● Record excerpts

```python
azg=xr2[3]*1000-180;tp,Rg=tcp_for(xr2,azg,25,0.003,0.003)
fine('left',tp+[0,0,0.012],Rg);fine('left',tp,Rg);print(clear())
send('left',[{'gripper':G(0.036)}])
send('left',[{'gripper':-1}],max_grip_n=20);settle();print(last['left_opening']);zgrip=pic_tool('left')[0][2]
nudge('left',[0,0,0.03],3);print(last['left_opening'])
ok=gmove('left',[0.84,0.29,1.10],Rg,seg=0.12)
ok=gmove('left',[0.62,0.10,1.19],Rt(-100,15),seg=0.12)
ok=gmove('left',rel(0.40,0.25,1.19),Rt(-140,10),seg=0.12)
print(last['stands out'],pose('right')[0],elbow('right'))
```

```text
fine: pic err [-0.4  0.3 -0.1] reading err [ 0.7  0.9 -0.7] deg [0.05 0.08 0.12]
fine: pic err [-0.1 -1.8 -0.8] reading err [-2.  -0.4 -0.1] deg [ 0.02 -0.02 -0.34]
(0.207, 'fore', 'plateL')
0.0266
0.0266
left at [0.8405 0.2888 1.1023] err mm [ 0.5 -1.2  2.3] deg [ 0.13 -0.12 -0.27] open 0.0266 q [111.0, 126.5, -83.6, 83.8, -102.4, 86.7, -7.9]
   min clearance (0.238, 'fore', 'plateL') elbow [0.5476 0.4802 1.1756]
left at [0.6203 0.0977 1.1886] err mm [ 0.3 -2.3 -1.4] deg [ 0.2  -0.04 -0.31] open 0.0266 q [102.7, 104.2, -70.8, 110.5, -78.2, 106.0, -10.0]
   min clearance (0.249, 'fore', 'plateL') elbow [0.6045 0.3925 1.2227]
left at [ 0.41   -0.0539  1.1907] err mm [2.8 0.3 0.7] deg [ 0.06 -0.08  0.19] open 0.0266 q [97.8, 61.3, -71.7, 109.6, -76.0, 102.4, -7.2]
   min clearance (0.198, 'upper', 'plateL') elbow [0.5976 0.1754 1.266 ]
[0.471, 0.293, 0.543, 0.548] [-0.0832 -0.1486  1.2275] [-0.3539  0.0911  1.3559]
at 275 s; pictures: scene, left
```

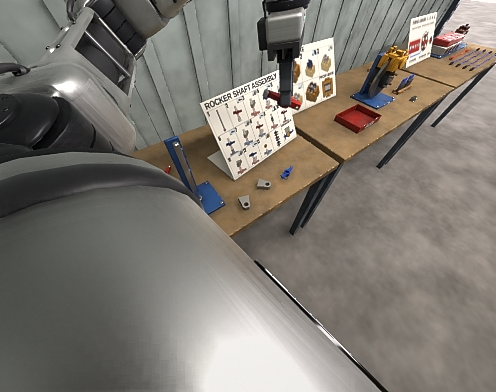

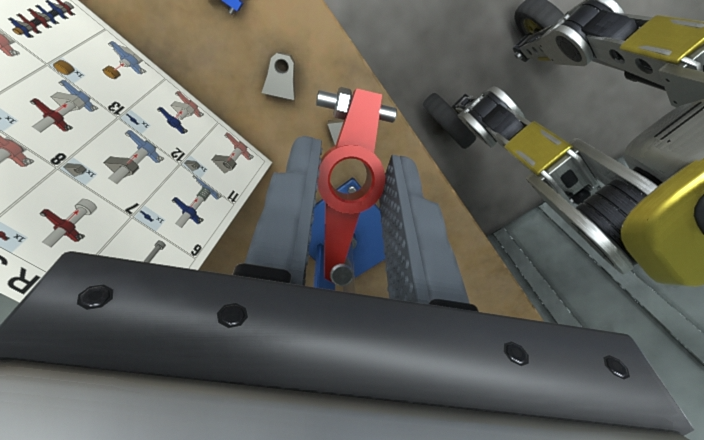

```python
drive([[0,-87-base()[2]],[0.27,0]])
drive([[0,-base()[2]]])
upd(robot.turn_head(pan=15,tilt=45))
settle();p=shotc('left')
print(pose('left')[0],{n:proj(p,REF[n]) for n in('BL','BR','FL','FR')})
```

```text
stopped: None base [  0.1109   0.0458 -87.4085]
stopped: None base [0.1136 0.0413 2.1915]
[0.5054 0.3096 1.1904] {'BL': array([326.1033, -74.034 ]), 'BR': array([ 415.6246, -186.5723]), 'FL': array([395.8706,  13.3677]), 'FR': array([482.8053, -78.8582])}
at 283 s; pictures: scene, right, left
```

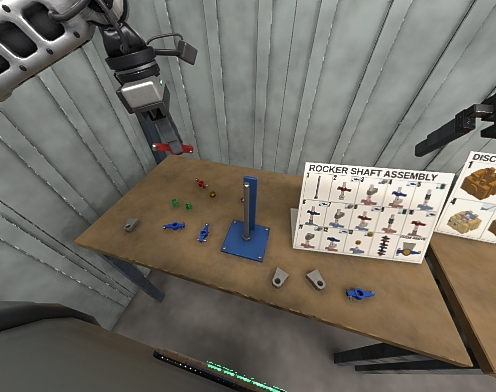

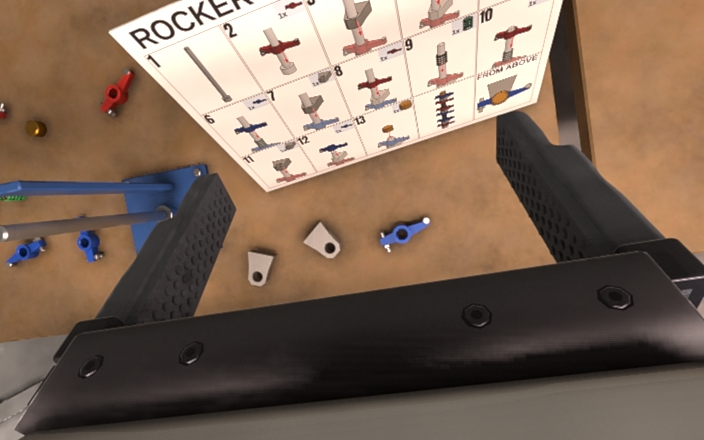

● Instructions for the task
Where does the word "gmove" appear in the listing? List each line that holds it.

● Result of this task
ok=gmove('left',[0.84,0.29,1.10],Rg,seg=0.12)
ok=gmove('left',[0.62,0.10,1.19],Rt(-100,15),seg=0.12)
ok=gmove('left',rel(0.40,0.25,1.19),Rt(-140,10),seg=0.12)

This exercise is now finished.